这就是——见画起境

这就是——见画起境

不知道你是否也有这样的记忆……

在一个午后,你自舒适的沉睡中醒来,看着日光透过窗子,斜斜的投在墙上。隔着房间听见有人在轻声说话,一切一切都是非常温柔的感觉。

你在这样温柔的感觉中继续躺了一会,看光影浮动,听悄语呢哝。

过了一会,你起身,走进另一个房间,听着说话的声音时近时远,你忽然忘了身在何处,却并不会诧异,更不会焦急。你不疾不徐,在房间中穿行。

一切一切都有一种陌生的熟悉感,既新奇,又妥帖。

我不知道你的记忆是怎样的。

在我的记忆中,第一次有这样的感觉,是在1999年,第二次有这样的感觉,是在2019年。廿年的间隔,在记忆中,却仿佛是昨天和今天一样。

我就是在这样的感觉中,走进的东莞然途艺术馆。

以前我很喜欢Simon•Hantai的画,在我的小说中,女主人公——一位催眠师——的房间里,永远摆着一幅Hantai的油画。黑色上的浅黄色,既象蒲公英的花茎,也像蜻蜓的翅膀,美,且脆弱。Hantai的画会让我有无限的遐想,比如光影在墙上的移动,比如尘埃在空气中的舞蹈,我觉得唯有欣赏这些,才能不负时光的流淌。

直到我看见郑泰均的画。

至此以后,女主人公的房间里,再也没有任何画。

她会向每一个她的病人,讲述她看画时的各种感受,却不去描述画的本身,留下空白让人遐思。

因为,看见画,会觉得,语言、文字是生硬的,而画是柔软的。

会觉得,语言、文字是有限的,而画是无限的。

会觉得,语言、文字是沉重的,而画是轻灵的。

凡所有相。皆是虚妄。

没有一个人,活在真实的世界中,每一个人,都活在自己所理解的世界中。

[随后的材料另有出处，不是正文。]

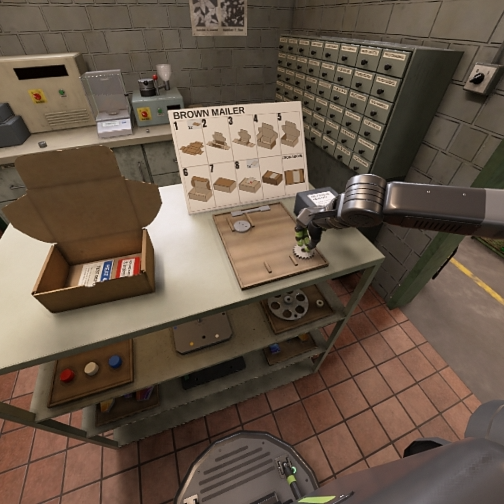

所见所闻所念所感,都是内心的投射。

所有能引发我们关乎美、关乎好的投射的事物,大抵都来自我们的增上缘。

郑泰均的画,大多为黑白两色,间有蓝色,间有金色,间有五彩斑斓。他以“画墨为光”为题,水墨中实有光影跳动,有暗香浮现。

光影乃是虚与实、真与幻之间的跳动,暗香则是雪的清冽味道。

我在画幅间,闻到雪的香气,观他作画,也仿佛有雪塑的感觉。

我不敢呼吸,怕惊破了这空远的境像,怕吹散了这清泠的气息。

我曾经看过一本小说,人可以闻香起境,而在催眠中,人可以听声起境,看郑泰均的画,自然也可以见画起境。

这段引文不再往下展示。